There are references in the literature to several plants which may have antimicrobial activity. Some of the plants are unlikely to be found growing in UK (unless perhaps as house plants). Many of the bacteria mentioned are not suitable for use in school laboratories, but you may record activity against laboratory organisms.

Raspberry juice cordial has a long been used in Australia for the prevention and treatment of gastroenteritis in livestock, cage birds and humans. The antimicrobial properties of raspberry juice cordial, raspberry juice, raspberry leaf extract and a commercial brand of raspberry leaf tea were investigated against five human pathogenic bacteria and two fungi. Raspberry cordial and juice were found to significantly reduce the growth of several species of bacteria, including Salmonella, Shigella and E. coli, but demonstrated no antifungal activity. No antimicrobial activity was detected in the leaf extract or tea.

Essential oils distilled from members of the genus Lavandula have been used both cosmetically and therapeutically for centuries with the most commonly used species being L. angustifolia, L. latifolia, L. stoechas and L. x intermedia though there are many claims about the biological activity of these oils much of this has not been substantiated by scientific or clinical evidence. Among the claims made for lavender oil are that is it antibacterial and antifungal.

Certain constituents in brewed coffee exhibited antibacterial activities against a strain of Legionella pneumophila. The constituents showing antibacterial activities were found only in extracts made with cold or hot water. It was shown that the antibacterial substances were protocatechuic acid (3,4-dihydroxy benzoic acid), chlorogenic acid, and caffeic acid.

The crude methanolic extracts of Hygrophila stricta and Peperomia pellucida were fractionated into petrol, dichloromethane, ethyl acetate and butanol. All the crude extracts and the fractions exhibited a very good level of broad spectrum antibacterial activity. The fractions were more active than the crude extracts. The petrol fraction of H. stricta and the butanol fraction of P. pellucida were particularly good. No activity was noticed for the fungi tested.

The antibacterial activity of compounds obtained from licorice was measured against upper airway respiratory tract bacteria such as Streptococcus pyogenes, Haemophilus influenzae and Moraxella catarrhalis. Among the tested compounds, licoricidin exhibited the highest activity against all tested microorganisms.
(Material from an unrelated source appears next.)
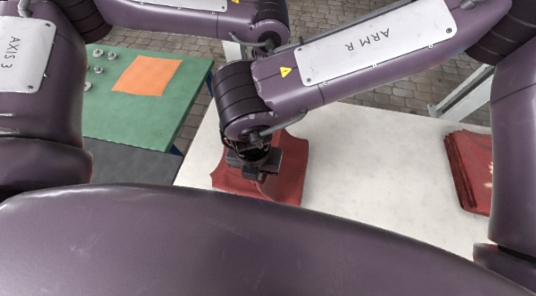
Three coumarin derivatives, glycerol, glycerin and glycycoumarin also showed antibacterial activity.

The potential presence of naturally occurring antimicrobials in petals of Camellia japonica L., a member of the tea family, was investigated against food borne pathogens in microbiological media and food. Petals of the Camellia flower (C. japonica L.) were extracted with methanol and fractionated into basic, acidic, and neutral fractions. The acidic fraction (equivalent to 1.0 g of raw sample per disk) produced an inhibitory zone of 14 to 19 mm (diameter) in a disk assay against the pathogens Salmonella typhimurium DT104, Escherichia coli O157:H7, Listeria monocytogenes, and Staphylococcus aureus on agar plates. Milk was used as a model food system. Aqueous extract at a concentration of 100 mg/ml was bacteriostatic against all the food borne pathogens in the milk stored at 25ºC for up to 4 days.
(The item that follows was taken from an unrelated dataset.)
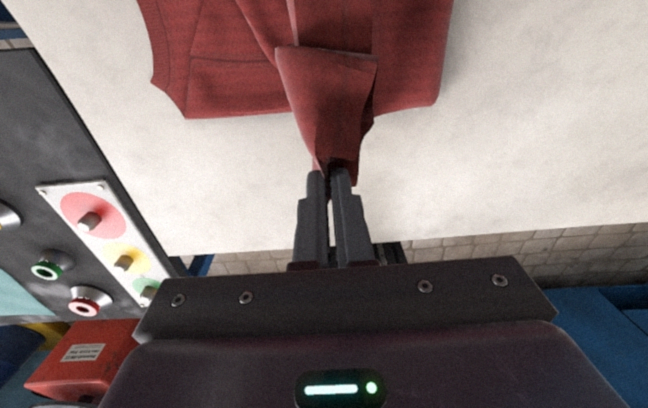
Antimicrobial activity of Verbascum macrurum Ten. (Scrophulariaceae). Extracts made from leaves with ethanol/water gave the most activity.

Antibacterial activity of the essential oil from Aristolochia indica (a shrubby, twining plant indigenous to India). The essential oil of Aristolochia indica, containing beta-caryophyllene and alpha-humulene as major constituents, was found to show a moderate antibacterial activity.

Extracts of various herbs and spices (for example sage, thyme, clove, garlic) have been shown to have antimicrobial activity.

Some mosses and lichens also contain antimicrobial compounds.